We’ll also look at how the partnership’s taxes are transferred to, and paid by, the partners.
Partnership Tax Return Due Dates
The due date for income taxes for partnerships and multiple-member LLCs taxed as partnerships is March 15. If March 15 falls on a weekend or holiday, the return is due the next business day. Check this article about business tax due dates for the current year to get the exact date. You may file your partnership return electronically, but partnerships with more than 100 partners are required to file Form 1065, Schedule K-1, and other related forms and schedules electronically.
What’s New With Partnership Income Taxes?
The 2017 Tax Cuts and Jobs Act had multiple changes that can affect your partnership income tax return beginning in 2018 and beyond. Some of the major changes that could affect your partnership are:
Allowing more small businesses to use the cash accounting method instead of accrual accounting Increased write-offs for depreciating business assets like equipment and vehicles Elimination of tax-loss carrybacks (but net operating losses can still be carried forward to future years) Elimination of entertainment expense deductions, though meal expense deductions are still available, most at 50%
New Qualified Business Income Deduction
A new Qualified Business Income Deduction allows partners to take a deduction for up to 20% of their portion of business income, in addition to other normal business deductions. This new deduction has many limits and qualifications, so check with your tax professional to see if you qualify.
Partnership Federal Income Tax Forms
Partnerships file their federal income tax returns using Form 1065. This is an information return, meaning that no tax is imposed directly on the partnership based on information in Form 1065. The partnership must also prepare a Schedule K-1 to give to each partner, showing that partner’s distribution of the taxable profits or losses of the partnership for that year. The Schedule K-1 is filed with the individual partner’s personal income tax return for the year, and the total from the Schedule K-1 is recorded on Line 12, Business Income. Individual partners pay income taxes on their share of the profits from the partnership.

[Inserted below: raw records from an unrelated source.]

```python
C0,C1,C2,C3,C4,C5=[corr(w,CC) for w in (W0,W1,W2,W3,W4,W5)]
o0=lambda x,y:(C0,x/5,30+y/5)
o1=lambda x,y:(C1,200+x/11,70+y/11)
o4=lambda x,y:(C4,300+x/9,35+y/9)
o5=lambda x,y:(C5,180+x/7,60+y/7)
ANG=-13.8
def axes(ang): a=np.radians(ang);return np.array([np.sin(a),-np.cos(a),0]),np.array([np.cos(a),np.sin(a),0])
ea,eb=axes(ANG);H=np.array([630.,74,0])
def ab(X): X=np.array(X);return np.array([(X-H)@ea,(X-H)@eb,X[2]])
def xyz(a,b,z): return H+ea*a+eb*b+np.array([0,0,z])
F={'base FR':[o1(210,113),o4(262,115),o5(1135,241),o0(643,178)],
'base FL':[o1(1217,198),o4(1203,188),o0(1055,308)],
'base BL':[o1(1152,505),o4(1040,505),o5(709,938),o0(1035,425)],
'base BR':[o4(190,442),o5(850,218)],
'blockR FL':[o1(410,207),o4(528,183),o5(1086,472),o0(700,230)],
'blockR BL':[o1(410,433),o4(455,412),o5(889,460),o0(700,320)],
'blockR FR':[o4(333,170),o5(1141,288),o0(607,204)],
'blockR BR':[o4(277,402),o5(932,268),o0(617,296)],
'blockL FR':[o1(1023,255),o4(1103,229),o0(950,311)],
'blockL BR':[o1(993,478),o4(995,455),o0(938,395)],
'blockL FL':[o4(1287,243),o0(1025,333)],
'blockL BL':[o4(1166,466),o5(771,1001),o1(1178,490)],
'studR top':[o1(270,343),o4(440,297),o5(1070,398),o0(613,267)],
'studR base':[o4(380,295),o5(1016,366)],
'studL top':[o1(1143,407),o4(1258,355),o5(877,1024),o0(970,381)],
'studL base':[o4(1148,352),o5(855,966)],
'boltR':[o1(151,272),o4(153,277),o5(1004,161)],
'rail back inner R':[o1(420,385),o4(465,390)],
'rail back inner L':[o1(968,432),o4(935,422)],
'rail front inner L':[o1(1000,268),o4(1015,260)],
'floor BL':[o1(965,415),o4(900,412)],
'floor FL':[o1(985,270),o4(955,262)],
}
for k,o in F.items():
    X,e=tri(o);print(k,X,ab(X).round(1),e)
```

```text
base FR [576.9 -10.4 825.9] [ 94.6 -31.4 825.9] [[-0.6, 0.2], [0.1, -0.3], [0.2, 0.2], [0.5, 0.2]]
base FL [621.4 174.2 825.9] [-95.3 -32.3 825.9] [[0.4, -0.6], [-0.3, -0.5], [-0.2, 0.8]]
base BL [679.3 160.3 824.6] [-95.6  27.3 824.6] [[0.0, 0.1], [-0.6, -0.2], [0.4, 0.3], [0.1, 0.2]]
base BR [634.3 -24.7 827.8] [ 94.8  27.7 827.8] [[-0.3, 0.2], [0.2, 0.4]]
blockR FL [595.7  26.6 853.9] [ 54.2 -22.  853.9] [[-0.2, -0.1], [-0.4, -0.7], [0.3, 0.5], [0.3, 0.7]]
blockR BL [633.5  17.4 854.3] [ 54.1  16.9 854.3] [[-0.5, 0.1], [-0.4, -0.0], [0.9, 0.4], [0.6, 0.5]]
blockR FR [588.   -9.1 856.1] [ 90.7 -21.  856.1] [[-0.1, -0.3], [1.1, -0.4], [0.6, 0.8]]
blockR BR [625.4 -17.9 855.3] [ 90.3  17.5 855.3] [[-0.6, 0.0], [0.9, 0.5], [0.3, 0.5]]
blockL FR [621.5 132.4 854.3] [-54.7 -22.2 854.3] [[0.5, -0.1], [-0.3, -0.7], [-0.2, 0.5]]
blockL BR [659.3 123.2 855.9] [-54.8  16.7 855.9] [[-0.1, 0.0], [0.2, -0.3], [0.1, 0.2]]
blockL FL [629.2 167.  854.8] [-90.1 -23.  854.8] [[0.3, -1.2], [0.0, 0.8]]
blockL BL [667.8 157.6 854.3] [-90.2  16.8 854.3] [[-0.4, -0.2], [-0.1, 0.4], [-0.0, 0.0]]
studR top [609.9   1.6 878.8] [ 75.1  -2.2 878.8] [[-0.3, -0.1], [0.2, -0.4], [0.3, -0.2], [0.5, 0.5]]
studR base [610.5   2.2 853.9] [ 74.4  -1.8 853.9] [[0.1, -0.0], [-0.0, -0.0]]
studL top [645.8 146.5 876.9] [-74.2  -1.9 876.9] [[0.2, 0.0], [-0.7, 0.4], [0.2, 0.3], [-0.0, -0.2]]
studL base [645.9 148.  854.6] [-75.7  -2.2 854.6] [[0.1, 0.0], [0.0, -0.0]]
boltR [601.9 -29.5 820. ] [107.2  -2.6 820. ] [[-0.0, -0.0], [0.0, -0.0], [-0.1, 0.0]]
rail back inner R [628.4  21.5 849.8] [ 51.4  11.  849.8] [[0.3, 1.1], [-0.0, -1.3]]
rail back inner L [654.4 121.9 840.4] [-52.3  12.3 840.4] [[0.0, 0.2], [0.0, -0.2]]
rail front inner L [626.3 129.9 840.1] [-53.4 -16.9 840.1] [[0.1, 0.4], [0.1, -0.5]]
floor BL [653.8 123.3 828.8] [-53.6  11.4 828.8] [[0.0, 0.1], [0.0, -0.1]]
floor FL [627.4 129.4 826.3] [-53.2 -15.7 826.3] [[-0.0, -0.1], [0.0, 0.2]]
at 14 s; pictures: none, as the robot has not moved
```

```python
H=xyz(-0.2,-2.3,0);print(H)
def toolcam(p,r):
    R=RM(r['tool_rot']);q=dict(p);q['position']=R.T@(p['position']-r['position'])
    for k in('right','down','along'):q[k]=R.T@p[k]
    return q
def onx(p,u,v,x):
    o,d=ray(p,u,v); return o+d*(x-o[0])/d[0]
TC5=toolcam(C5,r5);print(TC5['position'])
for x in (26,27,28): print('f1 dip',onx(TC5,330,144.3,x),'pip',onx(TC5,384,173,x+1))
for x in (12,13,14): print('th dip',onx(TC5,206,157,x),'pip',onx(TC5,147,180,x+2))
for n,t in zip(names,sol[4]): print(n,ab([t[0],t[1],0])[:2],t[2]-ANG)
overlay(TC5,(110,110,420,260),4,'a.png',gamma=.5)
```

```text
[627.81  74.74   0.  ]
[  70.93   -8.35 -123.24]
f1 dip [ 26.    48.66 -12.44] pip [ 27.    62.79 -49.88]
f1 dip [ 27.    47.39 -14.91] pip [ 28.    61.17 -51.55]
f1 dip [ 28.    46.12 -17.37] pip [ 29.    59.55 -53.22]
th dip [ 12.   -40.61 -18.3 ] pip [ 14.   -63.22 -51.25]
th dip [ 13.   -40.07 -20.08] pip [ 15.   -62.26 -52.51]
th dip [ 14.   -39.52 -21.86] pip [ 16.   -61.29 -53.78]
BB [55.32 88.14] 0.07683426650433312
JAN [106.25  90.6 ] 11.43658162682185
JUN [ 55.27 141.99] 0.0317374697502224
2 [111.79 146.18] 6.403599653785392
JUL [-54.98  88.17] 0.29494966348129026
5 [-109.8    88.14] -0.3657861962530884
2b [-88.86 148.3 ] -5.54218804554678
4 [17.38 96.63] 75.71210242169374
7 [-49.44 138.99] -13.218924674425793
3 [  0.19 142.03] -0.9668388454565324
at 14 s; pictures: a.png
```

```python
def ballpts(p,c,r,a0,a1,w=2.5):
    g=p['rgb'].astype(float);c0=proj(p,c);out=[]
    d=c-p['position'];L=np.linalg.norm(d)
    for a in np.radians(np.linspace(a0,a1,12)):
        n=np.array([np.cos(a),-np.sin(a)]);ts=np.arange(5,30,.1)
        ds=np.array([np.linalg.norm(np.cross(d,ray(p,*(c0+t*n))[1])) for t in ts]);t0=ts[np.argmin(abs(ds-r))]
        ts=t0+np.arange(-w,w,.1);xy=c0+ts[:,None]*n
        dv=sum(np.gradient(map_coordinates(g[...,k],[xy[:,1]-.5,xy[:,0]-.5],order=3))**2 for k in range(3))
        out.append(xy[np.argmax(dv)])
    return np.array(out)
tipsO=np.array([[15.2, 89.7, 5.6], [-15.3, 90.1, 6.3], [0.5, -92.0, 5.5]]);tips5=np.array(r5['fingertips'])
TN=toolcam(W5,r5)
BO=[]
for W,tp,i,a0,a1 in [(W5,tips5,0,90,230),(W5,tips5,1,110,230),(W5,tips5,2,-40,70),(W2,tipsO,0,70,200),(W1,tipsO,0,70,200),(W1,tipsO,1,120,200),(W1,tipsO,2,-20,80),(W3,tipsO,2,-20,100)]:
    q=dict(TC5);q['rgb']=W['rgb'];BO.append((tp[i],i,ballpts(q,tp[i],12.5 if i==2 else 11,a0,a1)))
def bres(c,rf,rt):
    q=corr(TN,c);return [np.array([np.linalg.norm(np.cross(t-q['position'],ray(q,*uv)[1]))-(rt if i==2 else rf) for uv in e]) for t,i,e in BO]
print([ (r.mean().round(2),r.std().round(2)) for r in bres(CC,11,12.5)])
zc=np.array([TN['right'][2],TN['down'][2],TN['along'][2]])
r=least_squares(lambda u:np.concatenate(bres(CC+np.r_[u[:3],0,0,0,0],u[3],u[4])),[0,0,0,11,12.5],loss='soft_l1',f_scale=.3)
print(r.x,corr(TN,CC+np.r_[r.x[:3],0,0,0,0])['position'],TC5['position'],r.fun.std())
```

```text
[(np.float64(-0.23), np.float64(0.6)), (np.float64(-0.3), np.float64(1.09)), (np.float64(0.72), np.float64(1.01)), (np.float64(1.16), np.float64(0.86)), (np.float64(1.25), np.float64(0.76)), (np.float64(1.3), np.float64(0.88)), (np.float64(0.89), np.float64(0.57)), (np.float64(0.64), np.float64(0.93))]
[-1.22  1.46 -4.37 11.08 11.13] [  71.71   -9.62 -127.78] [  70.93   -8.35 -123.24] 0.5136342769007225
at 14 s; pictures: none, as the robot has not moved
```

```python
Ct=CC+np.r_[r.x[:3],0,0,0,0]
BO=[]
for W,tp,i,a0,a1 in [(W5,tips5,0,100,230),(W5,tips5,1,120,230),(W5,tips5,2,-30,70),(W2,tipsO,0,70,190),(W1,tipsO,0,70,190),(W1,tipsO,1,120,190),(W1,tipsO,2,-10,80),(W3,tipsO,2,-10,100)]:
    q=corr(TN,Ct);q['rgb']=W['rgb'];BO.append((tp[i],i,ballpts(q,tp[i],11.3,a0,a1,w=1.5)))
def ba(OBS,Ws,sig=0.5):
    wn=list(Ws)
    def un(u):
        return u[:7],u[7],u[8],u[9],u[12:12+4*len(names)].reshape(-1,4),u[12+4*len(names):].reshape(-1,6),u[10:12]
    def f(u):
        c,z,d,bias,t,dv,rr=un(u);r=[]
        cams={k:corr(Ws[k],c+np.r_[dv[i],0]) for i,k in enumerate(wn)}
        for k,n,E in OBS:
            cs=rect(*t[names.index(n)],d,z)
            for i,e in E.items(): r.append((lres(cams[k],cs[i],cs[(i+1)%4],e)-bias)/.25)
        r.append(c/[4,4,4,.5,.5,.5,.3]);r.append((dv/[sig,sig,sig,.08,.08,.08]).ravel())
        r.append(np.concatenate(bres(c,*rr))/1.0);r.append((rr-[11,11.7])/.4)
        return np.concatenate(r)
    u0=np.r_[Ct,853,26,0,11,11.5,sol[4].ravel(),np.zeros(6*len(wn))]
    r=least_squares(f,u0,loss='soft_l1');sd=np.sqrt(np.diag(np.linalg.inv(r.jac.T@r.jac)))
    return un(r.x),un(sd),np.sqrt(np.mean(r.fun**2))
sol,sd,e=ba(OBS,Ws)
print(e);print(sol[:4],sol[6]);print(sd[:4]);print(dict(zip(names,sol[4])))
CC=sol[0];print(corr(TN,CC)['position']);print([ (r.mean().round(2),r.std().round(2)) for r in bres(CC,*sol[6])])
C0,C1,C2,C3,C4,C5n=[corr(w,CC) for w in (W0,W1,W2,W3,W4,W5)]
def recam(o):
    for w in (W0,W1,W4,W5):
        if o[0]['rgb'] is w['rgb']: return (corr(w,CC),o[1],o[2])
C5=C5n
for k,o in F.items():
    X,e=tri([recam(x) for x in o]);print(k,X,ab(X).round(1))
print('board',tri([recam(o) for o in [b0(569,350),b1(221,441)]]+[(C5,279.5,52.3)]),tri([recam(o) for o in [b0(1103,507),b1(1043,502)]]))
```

A balance sheet for the beginning of the partnership’s fiscal year and the end of that year A profit-and-loss statement for the end of the year Information to calculate the cost of goods sold
Here is a list of the documents needed to prepare a partnership income tax return.
Filing an Extension for Partnership Income Taxes
To file an application to extend your partnership tax return, you must use Form 7004. This form must be filed by March 15, and taxes (estimated) must be paid by that date. You have six months to file the return, which is due September 15. If you were affected by winter storms in Texas, Louisiana, or Oklahoma in 2021, you do not need to file an application to extend—as long as you file your taxes by June 15. If you want to delay filing until September 15, you will need to request an extension.
Filing an Amended Partnership Tax Return
To file an amended partnership return, make a copy of the partnership return Form 1065, and check the box G(5) on page 1. Attach a statement with details on what is being changed. If the Schedule K-1 (partner or LLC member statement) is incorrect, check the “Amended K-1” box on the top of the Schedule K-1 to indicate that it has been amended.
Estimated Taxes for Partners in Partnerships
The partnership itself pays no income tax, so it doesn’t pay estimated taxes. A partner may have to pay estimated taxes if they expect to owe $1,000 or more in taxes when their return is filed. Quarterly estimated tax due dates are usually April 15, June 15, September 15, and January 15 (of the following year). You may pay estimated taxes by check (with a voucher) or by direct pay.
State Partnership Taxes
Partners must pay income taxes on their distribution of profit in a partnership in the state or states where the partnership is located. Partnership taxes are paid on the individual partner’s personal state tax returns.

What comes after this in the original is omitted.